Wednesday, March 12, 2014

Dogpile

So, I lost my favorite mega search engine (Metacrawler) several weeks ago when it became Zoo. I was not impressed with the new layout, but I had been loosing my 16 year love of Metacrawler when they began including searches from Blekko. I hate blekko because it was always returning stupid results. I would type in "18th century social reform" and it would return "Find 18th century social reform on eBay." I really doubt it...

So, I switched to Google. This was a logical choice since I have two Google e-mail accounts, this blog which is written on a website owned by Google, and I have a Google+ account. But, I never switched to Google thinking I would stay there. It is still my home page, but it is only one search engine.

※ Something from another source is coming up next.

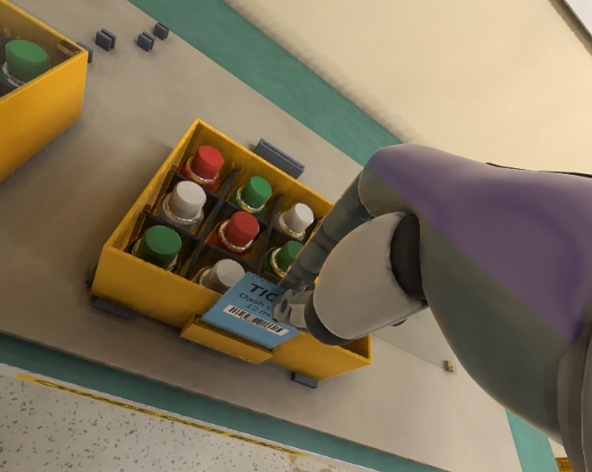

Authors and researchers need a mega search engine. I quickly became frustrated with Google and so I searched for something more powerful. Finally, I have added Dogpile to my favorites bar. Google is still my homepage because it makes getting to all my accounts easy, but Dogpile has been holding its own for a couple of weeks. It searches four other search engines, so it isn't as extensive as Metacrawler used to be, but it also doesn't search Blekko - which I feel is very appropriately named. After all, if I wanted to by social reform on eBay, wouldn't I at least want something from the 21st century?

2 comments:

  1. Okay Jennifer, so I'm a cyberspace dinosaur. I thought google was the be-all and end-all, then I found Bing. Now you inform me of an even more comprehensive search engine. I'll give it a try and see if I can see what I hadn't seen. But I wonder if there's a direct relationship between the comprehensiveness of a search engine and its user data mining efficiency? The Internet is wondrous and scary!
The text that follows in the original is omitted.